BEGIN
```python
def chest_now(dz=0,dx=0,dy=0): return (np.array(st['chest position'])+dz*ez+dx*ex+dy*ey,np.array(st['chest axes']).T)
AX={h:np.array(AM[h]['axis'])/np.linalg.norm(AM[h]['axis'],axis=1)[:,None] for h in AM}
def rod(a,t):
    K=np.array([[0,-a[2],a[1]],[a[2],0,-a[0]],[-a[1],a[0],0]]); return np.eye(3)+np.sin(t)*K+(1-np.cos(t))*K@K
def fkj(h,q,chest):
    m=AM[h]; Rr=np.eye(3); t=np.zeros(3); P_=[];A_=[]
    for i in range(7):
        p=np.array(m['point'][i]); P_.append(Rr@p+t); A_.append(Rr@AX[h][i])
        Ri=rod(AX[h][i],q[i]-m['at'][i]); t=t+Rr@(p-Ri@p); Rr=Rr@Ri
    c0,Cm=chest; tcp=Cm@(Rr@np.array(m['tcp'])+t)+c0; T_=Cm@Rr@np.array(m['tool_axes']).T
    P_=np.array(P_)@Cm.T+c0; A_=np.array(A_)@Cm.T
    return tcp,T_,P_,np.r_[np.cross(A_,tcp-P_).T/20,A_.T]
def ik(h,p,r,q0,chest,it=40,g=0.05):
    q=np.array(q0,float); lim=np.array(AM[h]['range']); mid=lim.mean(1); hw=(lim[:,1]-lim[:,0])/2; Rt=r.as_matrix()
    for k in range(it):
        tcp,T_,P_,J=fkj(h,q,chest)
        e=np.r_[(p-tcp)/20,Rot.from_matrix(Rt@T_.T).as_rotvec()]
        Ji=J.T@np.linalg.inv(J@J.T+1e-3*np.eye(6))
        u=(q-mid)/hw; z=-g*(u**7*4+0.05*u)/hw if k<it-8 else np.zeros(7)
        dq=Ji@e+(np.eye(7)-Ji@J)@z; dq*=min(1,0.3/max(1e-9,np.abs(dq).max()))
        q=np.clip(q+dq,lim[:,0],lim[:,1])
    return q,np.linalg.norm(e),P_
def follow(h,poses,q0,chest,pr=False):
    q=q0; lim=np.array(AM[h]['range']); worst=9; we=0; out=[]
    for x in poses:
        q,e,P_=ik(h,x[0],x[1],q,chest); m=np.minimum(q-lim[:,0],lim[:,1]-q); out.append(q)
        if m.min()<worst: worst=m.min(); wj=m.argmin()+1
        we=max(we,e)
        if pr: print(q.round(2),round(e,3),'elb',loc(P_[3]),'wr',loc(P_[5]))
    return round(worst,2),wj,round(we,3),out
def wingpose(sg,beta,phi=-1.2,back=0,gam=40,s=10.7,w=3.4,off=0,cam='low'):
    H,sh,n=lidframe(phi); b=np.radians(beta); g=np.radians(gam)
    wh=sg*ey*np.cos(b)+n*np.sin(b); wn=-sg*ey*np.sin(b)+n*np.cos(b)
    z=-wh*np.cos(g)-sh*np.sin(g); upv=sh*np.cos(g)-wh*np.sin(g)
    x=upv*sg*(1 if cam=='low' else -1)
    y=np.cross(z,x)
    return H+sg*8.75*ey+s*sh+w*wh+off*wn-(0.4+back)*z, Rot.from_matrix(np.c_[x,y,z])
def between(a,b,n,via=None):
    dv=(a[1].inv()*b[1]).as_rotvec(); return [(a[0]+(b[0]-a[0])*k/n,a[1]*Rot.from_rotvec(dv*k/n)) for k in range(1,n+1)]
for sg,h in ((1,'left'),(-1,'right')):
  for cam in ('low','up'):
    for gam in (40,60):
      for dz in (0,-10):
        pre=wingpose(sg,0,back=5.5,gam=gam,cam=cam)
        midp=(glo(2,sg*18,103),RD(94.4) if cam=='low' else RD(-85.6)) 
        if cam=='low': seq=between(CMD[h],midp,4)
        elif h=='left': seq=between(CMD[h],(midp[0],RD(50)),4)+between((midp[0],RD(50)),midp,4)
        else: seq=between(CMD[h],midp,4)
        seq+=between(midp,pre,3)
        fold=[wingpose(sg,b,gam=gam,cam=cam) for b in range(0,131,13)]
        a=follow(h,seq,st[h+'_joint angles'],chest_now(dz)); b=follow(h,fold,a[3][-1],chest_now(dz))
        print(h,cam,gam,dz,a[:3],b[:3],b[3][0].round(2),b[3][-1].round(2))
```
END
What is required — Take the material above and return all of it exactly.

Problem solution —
```python
def chest_now(dz=0,dx=0,dy=0): return (np.array(st['chest position'])+dz*ez+dx*ex+dy*ey,np.array(st['chest axes']).T)
AX={h:np.array(AM[h]['axis'])/np.linalg.norm(AM[h]['axis'],axis=1)[:,None] for h in AM}
def rod(a,t):
    K=np.array([[0,-a[2],a[1]],[a[2],0,-a[0]],[-a[1],a[0],0]]); return np.eye(3)+np.sin(t)*K+(1-np.cos(t))*K@K
def fkj(h,q,chest):
    m=AM[h]; Rr=np.eye(3); t=np.zeros(3); P_=[];A_=[]
    for i in range(7):
        p=np.array(m['point'][i]); P_.append(Rr@p+t); A_.append(Rr@AX[h][i])
        Ri=rod(AX[h][i],q[i]-m['at'][i]); t=t+Rr@(p-Ri@p); Rr=Rr@Ri
    c0,Cm=chest; tcp=Cm@(Rr@np.array(m['tcp'])+t)+c0; T_=Cm@Rr@np.array(m['tool_axes']).T
    P_=np.array(P_)@Cm.T+c0; A_=np.array(A_)@Cm.T
    return tcp,T_,P_,np.r_[np.cross(A_,tcp-P_).T/20,A_.T]
def ik(h,p,r,q0,chest,it=40,g=0.05):
    q=np.array(q0,float); lim=np.array(AM[h]['range']); mid=lim.mean(1); hw=(lim[:,1]-lim[:,0])/2; Rt=r.as_matrix()
    for k in range(it):
        tcp,T_,P_,J=fkj(h,q,chest)
        e=np.r_[(p-tcp)/20,Rot.from_matrix(Rt@T_.T).as_rotvec()]
        Ji=J.T@np.linalg.inv(J@J.T+1e-3*np.eye(6))
        u=(q-mid)/hw; z=-g*(u**7*4+0.05*u)/hw if k<it-8 else np.zeros(7)
        dq=Ji@e+(np.eye(7)-Ji@J)@z; dq*=min(1,0.3/max(1e-9,np.abs(dq).max()))
        q=np.clip(q+dq,lim[:,0],lim[:,1])
    return q,np.linalg.norm(e),P_
def follow(h,poses,q0,chest,pr=False):
    q=q0; lim=np.array(AM[h]['range']); worst=9; we=0; out=[]
    for x in poses:
        q,e,P_=ik(h,x[0],x[1],q,chest); m=np.minimum(q-lim[:,0],lim[:,1]-q); out.append(q)
        if m.min()<worst: worst=m.min(); wj=m.argmin()+1
        we=max(we,e)
        if pr: print(q.round(2),round(e,3),'elb',loc(P_[3]),'wr',loc(P_[5]))
    return round(worst,2),wj,round(we,3),out
def wingpose(sg,beta,phi=-1.2,back=0,gam=40,s=10.7,w=3.4,off=0,cam='low'):
    H,sh,n=lidframe(phi); b=np.radians(beta); g=np.radians(gam)
    wh=sg*ey*np.cos(b)+n*np.sin(b); wn=-sg*ey*np.sin(b)+n*np.cos(b)
    z=-wh*np.cos(g)-sh*np.sin(g); upv=sh*np.cos(g)-wh*np.sin(g)
    x=upv*sg*(1 if cam=='low' else -1)
    y=np.cross(z,x)
    return H+sg*8.75*ey+s*sh+w*wh+off*wn-(0.4+back)*z, Rot.from_matrix(np.c_[x,y,z])
def between(a,b,n,via=None):
    dv=(a[1].inv()*b[1]).as_rotvec(); return [(a[0]+(b[0]-a[0])*k/n,a[1]*Rot.from_rotvec(dv*k/n)) for k in range(1,n+1)]
for sg,h in ((1,'left'),(-1,'right')):
  for cam in ('low','up'):
    for gam in (40,60):
      for dz in (0,-10):
        pre=wingpose(sg,0,back=5.5,gam=gam,cam=cam)
        midp=(glo(2,sg*18,103),RD(94.4) if cam=='low' else RD(-85.6)) 
        if cam=='low': seq=between(CMD[h],midp,4)
        elif h=='left': seq=between(CMD[h],(midp[0],RD(50)),4)+between((midp[0],RD(50)),midp,4)
        else: seq=between(CMD[h],midp,4)
        seq+=between(midp,pre,3)
        fold=[wingpose(sg,b,gam=gam,cam=cam) for b in range(0,131,13)]
        a=follow(h,seq,st[h+'_joint angles'],chest_now(dz)); b=follow(h,fold,a[3][-1],chest_now(dz))
        print(h,cam,gam,dz,a[:3],b[:3],b[3][0].round(2),b[3][-1].round(2))
```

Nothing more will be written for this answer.